10 Mo.App. 235 (Mo.App. 1881)

HENRY A. BATTERSON, Appellant,

v.

JOHN C. VOGEL, EXECUTOR, Respondent.

Court of Appeals of Missouri, St. Louis.

April 12, 1881

1. An inn-keeper is liable for a loss of his guest's goods not occasioned bye the latter's negligence, the act of God, or the public enemy.

2. That a guest is provided with facilities for fastening his door which he does not use, is not proof of negligence which will discharge the inn-keeper from liability for loss of the guest's property.

3. That the guest has means furnished him for securing himself which he fails to use, is a fact which, with other circumstances of the case, should be left to the jury.

4. The question in such a case is, whether the loss would have occurred if the plaintiff had used the ordinary care which a prudent man might reasonably be expected to take.

5. Unless good ground for it appears, an instruction that if the jury believe that a witness has knowingly sworn falsely as to any material fact they may disregard his entire testimony, should not be given.

6. When a cause has been reversed because of the admission of certain testimony, the error in admitting the same testimony again is not necessarily cured by withdrawing it from the jury by an instruction.

APPEAL from the St. Louis Circuit Court, BOYLE, J

Reversed and remanded.

ALLEN & CASTE, with whom is L. B. VALLIANT, for the appellant: That the guest fails to lock his door will not relieve the inn-keeper from liability.-- Coyle's Case, 8 Cow. 32; Burgess v. Clements, 4 Mau. & Sel. 316; Classen v. Leopold, 2 Sweeny 705: Hulett v. Swift, 33 N.Y. 573; Cashell v. Wright, 6 El. & Bl.--; Filipwoski v. Merriweather, 2 Fost. & Fin. 285; Mitchell v. Woods, 16 L. T. (N. S.) 676; Oppenheim v. White Lion, L. R. 6 C. P. 515; Buddenburgh v. Benner, 1 Hilt. 84. Unless the occasion requires it, it is error to warn the jury by an instruction against false swearing.-- Iron Mountain Bank v. Murdock, 62 Mo. 74; White v. Marcy, 64 Mo. 559.
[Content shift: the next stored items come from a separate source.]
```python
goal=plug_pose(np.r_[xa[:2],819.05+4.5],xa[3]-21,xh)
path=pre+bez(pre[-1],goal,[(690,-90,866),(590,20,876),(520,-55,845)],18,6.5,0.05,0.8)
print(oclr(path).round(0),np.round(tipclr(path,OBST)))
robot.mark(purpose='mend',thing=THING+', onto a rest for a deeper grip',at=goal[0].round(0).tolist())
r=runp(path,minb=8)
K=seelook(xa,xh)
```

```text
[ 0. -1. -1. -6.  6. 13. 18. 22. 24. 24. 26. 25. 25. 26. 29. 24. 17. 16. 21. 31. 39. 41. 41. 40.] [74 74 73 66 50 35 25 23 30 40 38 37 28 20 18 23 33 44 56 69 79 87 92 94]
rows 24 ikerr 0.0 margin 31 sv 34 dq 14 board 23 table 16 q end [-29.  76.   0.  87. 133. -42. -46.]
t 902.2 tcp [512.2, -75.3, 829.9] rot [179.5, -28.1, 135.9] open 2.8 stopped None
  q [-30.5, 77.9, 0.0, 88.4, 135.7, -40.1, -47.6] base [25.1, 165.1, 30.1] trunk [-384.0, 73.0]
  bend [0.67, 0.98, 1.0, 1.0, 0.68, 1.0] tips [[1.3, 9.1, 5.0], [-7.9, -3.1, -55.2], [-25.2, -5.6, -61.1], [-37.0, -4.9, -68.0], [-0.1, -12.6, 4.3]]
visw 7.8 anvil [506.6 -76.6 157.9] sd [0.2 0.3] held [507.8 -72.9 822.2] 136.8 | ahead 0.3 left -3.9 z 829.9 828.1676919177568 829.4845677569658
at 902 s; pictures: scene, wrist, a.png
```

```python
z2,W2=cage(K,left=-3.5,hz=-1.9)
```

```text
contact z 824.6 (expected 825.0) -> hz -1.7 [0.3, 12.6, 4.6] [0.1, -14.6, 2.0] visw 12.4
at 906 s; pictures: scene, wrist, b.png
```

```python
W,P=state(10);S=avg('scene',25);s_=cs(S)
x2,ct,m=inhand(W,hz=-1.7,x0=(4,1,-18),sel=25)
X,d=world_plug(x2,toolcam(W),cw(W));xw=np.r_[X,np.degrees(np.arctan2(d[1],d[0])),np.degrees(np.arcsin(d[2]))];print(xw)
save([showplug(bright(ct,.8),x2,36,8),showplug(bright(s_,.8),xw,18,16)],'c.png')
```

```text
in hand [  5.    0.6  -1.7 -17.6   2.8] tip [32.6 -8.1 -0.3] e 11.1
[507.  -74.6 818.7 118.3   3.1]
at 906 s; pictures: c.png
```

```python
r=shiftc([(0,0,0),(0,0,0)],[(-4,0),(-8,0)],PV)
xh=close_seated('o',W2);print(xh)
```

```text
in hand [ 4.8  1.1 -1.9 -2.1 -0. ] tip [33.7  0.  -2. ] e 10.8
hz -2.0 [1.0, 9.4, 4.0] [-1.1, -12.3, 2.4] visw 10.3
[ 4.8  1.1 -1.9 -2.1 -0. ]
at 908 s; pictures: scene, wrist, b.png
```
W. H. H. RUSSELL and BROADHEAD, SLAYBACK & HAEUSSLER, for the respondent: A new trial will not be granted because incompetent testimony was allowed to go before the jury, which was afterwards taken from their consideration by a proper instruction.-- Fitzgerald v. The State, 14 Mo. 413. " Where there is testimony tending to show negligence, it is for the jury...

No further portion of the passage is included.